Condensed-Matter Physics & Materials Science Seminar

Ultrahydrophobicity and Wettability of Microtextured Surfaces

Gareth H. McKinley
Director, Hatsopoulos Microfluids Laboratory
Department of Mechanical Engineering, M.I.T., Cambridge, MA 02139, USA


It has long been known that the combination of surface chemistry and topology can strongly amplify the wetting (or non wetting) properties of a substrate. With recent developments in nanofabrication it has become possible to achieve unprecedented control over the microtexture of a surface and this can result in almost perfect ultrahydrophobicity. We discuss two recent developments in the area. First we show how fluorocarbon chemistry combined with surface roughness on vertically-aligned “nanotube forests” can result in robust ultrahydrophobicity even to condensing vapors. The high thermal conductivity of the nanotubes also suggests possible commercial applications (for example as ultra-conductive heat transfer surfaces or micromixers). We also briefly consider modifications to the impact dynamics at the air-water interface resulting from hydrophobic coatings. Secondly we demonstrate how molecular-level dispersions of perfluorinated nanoparticles can be used to systematically control both the hydrophobicity and oleophobicity (oil-repellency) of polymer substrates.

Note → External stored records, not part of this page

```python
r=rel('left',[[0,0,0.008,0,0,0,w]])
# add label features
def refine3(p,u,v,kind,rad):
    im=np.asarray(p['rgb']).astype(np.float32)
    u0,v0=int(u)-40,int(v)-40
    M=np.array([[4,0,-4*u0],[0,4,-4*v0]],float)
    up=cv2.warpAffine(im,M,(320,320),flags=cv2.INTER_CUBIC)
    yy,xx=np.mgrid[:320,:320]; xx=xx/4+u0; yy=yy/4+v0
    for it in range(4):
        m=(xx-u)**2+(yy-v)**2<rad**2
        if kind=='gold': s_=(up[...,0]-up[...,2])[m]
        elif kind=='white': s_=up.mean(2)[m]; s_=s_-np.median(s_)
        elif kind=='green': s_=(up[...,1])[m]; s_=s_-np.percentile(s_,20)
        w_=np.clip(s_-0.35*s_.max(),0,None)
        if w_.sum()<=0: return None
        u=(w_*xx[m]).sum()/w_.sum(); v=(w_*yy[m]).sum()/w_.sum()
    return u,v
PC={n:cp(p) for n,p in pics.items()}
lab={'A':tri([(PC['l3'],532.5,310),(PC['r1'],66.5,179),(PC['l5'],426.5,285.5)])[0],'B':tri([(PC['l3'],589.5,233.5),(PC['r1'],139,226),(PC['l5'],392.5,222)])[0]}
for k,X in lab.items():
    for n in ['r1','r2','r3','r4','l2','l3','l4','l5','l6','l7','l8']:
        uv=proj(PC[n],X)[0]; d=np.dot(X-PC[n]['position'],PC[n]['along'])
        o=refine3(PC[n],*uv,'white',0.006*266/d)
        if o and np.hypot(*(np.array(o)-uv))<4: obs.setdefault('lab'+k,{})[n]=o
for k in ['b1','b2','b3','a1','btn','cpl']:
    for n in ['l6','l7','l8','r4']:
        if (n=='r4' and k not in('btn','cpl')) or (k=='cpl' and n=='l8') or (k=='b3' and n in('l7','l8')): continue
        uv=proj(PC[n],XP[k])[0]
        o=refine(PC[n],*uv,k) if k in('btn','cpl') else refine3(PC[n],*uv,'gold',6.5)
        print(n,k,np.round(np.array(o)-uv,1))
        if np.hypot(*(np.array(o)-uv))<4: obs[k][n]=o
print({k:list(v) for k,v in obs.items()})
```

The chemical and topographic mechanisms behind this repellency are elucidated by lithographically producing model microtextured surfaces in silicon that feature strongly re-entrant structures (referred to as 'micro-hoodoos' because of their similarity to geomorphological features). The resulting composite surfaces are the most oleophobic ever produced, with alkane contact angles greater than 160˚ and low hysteresis. These coatings are expected to have a wide range of commercial applications including the development of engineering surfaces with enhanced solvent resistance, reduction of biofouling and separation of oil/water dispersions.